- Occupation: Agronomist
- Awards: Fellow of the Learned Society of Wales (2020)

Academic background
- Alma mater: University of Oxford (MA and DPhil)
- Thesis: Non-intrusive social preference assessment in broiler chickens (2006)
- Doctoral advisor: Marian Dawkins

Academic work
- Discipline: Agronomy
- Sub-discipline: Pig farming
- Institutions: Queen's University, Belfast; University of Leeds; University of Surrey; ;

= Lisa Collins (agronomist) =

British agronomist

Lisa M. Collins is a British veterinary scientist and agronomist who specializes in pig farming. She has worked at Queen's University, Belfast, the University of Leeds, and the University of Surrey.
==Biography==
Lisa Collins studied at the University of Oxford, where she obtained a Master of Arts degree in biological sciences. She subsequently obtained a DPhil in zoology, with her Oxford doctoral research centering on the welfare of broiler stocking densities. Her doctoral dissertation Non-intrusive social preference assessment in broiler chickens was supervised by Marian Dawkins. She was a research fellow at the Royal Veterinary College.
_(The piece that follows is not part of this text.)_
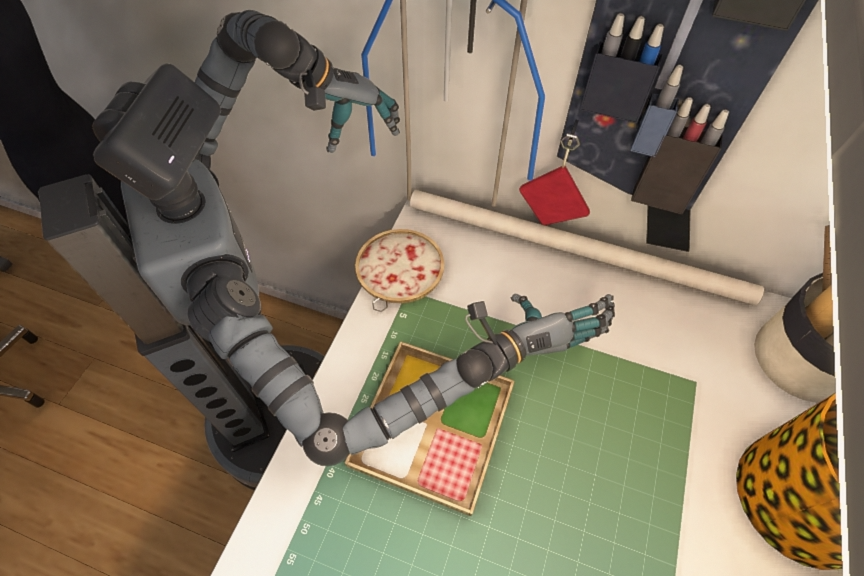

Collins worked at Queen's University, Belfast, where she was a lecturer in animal behaviour. She later moved to the University of Leeds, where she served as Professor of Animal Science and Pro-Dean for Research & Innovation. In 2023, she moved to University of Surrey to become Pro Vice Chancellor of Research and Innovation.
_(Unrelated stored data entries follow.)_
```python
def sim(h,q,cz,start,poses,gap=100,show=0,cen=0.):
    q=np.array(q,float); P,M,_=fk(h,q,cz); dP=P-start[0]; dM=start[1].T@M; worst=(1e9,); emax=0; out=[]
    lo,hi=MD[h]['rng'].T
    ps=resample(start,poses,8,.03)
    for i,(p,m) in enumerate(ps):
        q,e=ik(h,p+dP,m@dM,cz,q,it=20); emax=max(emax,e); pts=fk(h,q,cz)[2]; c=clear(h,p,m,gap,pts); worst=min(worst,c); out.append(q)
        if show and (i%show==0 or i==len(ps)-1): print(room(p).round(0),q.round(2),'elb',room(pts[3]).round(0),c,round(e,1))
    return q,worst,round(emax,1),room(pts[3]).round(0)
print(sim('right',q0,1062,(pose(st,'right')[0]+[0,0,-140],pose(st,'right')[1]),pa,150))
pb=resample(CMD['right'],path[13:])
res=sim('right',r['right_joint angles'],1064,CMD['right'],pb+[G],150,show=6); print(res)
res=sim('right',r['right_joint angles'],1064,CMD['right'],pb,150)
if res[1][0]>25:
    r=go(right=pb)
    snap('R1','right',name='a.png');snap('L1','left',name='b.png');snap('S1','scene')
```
Collins researches technological agronomy and animal welfare, specifically pig farming. She researched smart agriculture during her time at Leeds, serving as principal investigator for the Global Food Security-funded PIGSustain project. She headed the Leeds' Smart Agri-Systems project to research sustainable smart agriculture to help pig farming navigate the future. She was president of the British Science Association Agriculture and Food Section in 2022. She was also Academic Director of the National Pig Centre and Director of Commercial Research for the Global Food and Environment Institute.

She was one of three co-winners of the 2011 Universities Federation for Animal Welfare Young Animal Welfare Scientist of the Year. She won the 2014 British Science Association Charles Darwin Award. She was appointed Fellow of the Learned Society of Wales in 2020. She is also a Fellow of the Royal Society of Biology and Fellow of the Royal Statistical Society.